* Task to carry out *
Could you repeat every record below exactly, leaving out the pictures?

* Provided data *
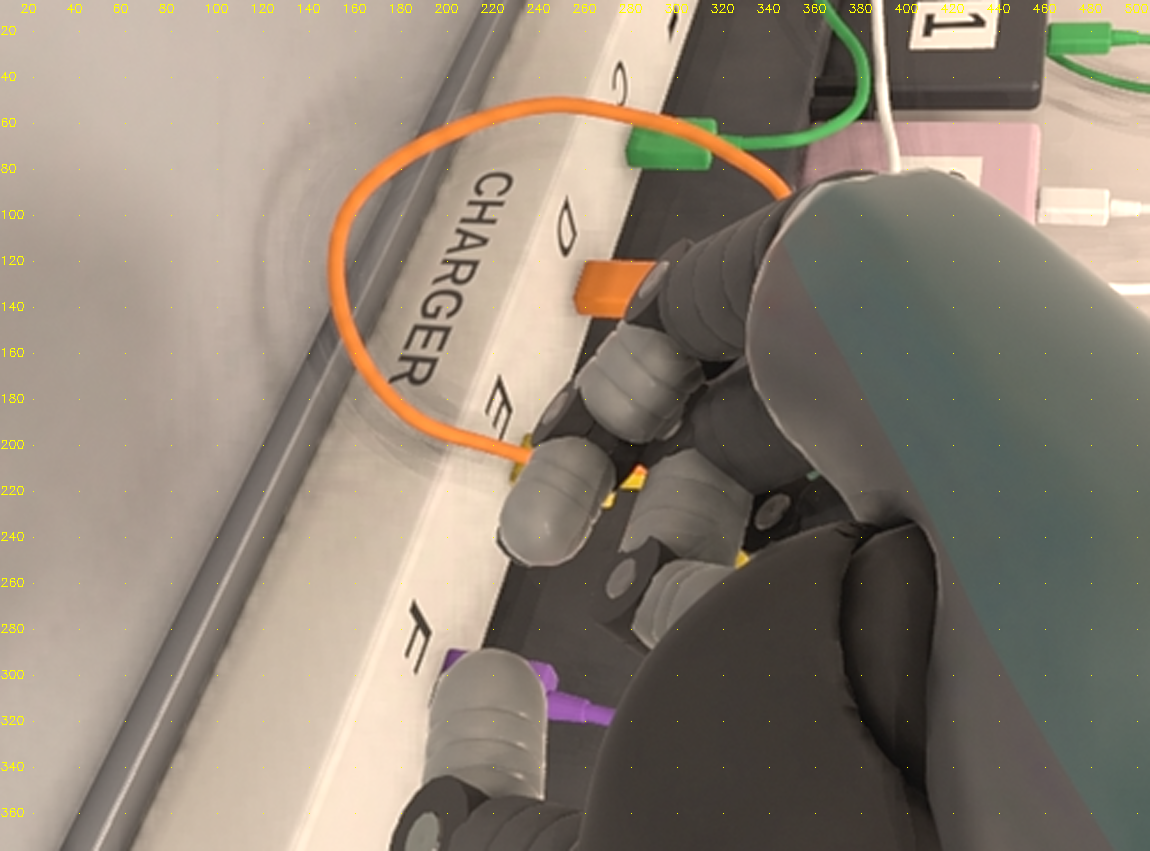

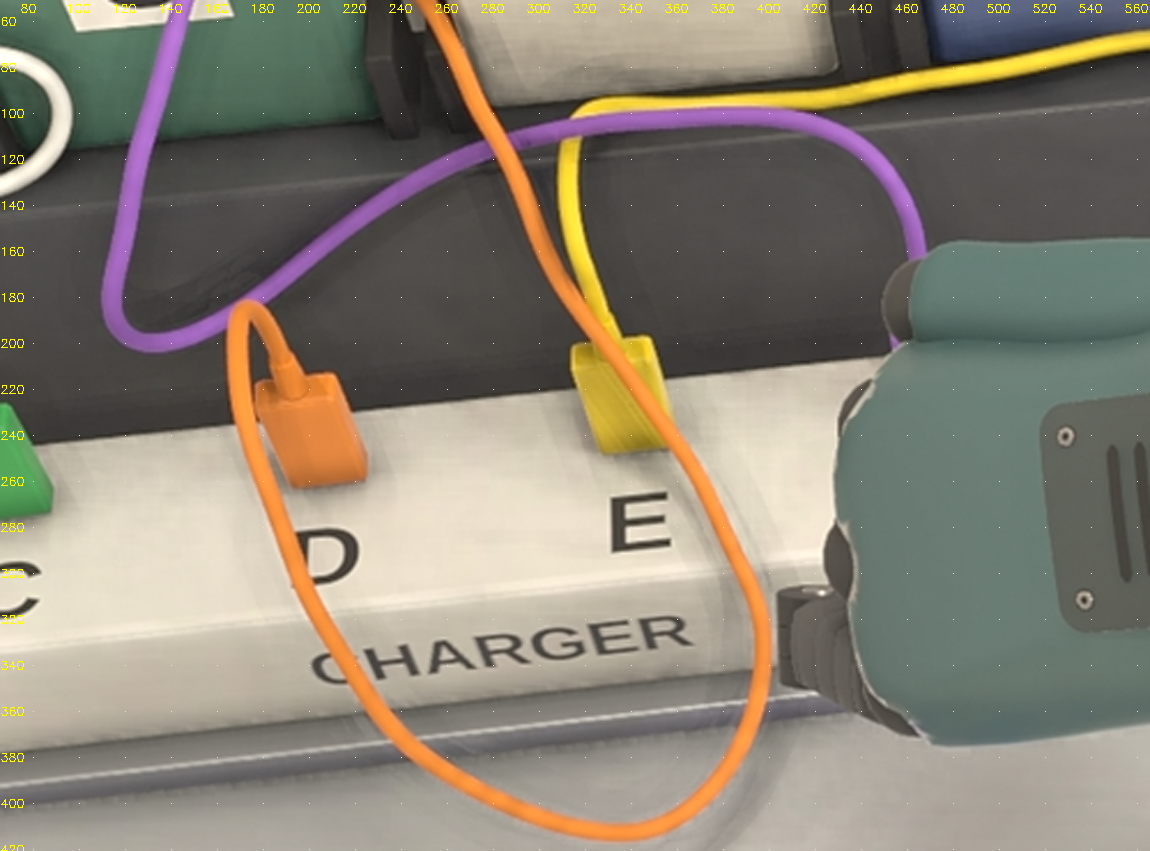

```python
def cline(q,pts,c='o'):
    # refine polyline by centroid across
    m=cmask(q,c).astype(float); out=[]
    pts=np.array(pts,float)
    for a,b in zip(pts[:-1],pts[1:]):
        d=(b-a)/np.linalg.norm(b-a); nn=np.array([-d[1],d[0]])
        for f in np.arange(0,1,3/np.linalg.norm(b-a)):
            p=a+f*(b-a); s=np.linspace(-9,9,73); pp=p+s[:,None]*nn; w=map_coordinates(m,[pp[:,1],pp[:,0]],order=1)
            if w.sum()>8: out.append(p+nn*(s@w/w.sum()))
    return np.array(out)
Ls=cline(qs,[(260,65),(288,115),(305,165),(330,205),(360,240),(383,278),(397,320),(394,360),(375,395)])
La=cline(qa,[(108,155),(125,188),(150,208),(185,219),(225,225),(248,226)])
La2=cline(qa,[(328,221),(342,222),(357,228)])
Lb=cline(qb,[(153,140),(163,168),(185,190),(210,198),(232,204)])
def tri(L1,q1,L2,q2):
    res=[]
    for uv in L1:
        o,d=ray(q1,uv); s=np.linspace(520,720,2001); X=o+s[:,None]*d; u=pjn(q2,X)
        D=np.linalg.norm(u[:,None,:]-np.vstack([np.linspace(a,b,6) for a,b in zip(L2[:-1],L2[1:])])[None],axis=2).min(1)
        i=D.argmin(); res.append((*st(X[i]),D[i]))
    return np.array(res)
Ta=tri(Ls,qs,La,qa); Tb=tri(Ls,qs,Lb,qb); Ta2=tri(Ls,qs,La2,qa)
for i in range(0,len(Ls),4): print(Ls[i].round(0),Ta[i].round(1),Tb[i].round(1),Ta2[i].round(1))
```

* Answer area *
```python
def cline(q,pts,c='o'):
    # refine polyline by centroid across
    m=cmask(q,c).astype(float); out=[]
    pts=np.array(pts,float)
    for a,b in zip(pts[:-1],pts[1:]):
        d=(b-a)/np.linalg.norm(b-a); nn=np.array([-d[1],d[0]])
        for f in np.arange(0,1,3/np.linalg.norm(b-a)):
            p=a+f*(b-a); s=np.linspace(-9,9,73); pp=p+s[:,None]*nn; w=map_coordinates(m,[pp[:,1],pp[:,0]],order=1)
            if w.sum()>8: out.append(p+nn*(s@w/w.sum()))
    return np.array(out)
Ls=cline(qs,[(260,65),(288,115),(305,165),(330,205),(360,240),(383,278),(397,320),(394,360),(375,395)])
La=cline(qa,[(108,155),(125,188),(150,208),(185,219),(225,225),(248,226)])
La2=cline(qa,[(328,221),(342,222),(357,228)])
Lb=cline(qb,[(153,140),(163,168),(185,190),(210,198),(232,204)])
def tri(L1,q1,L2,q2):
    res=[]
    for uv in L1:
        o,d=ray(q1,uv); s=np.linspace(520,720,2001); X=o+s[:,None]*d; u=pjn(q2,X)
        D=np.linalg.norm(u[:,None,:]-np.vstack([np.linspace(a,b,6) for a,b in zip(L2[:-1],L2[1:])])[None],axis=2).min(1)
        i=D.argmin(); res.append((*st(X[i]),D[i]))
    return np.array(res)
Ta=tri(Ls,qs,La,qa); Tb=tri(Ls,qs,Lb,qb); Ta2=tri(Ls,qs,La2,qa)
for i in range(0,len(Ls),4): print(Ls[i].round(0),Ta[i].round(1),Tb[i].round(1),Ta2[i].round(1))
```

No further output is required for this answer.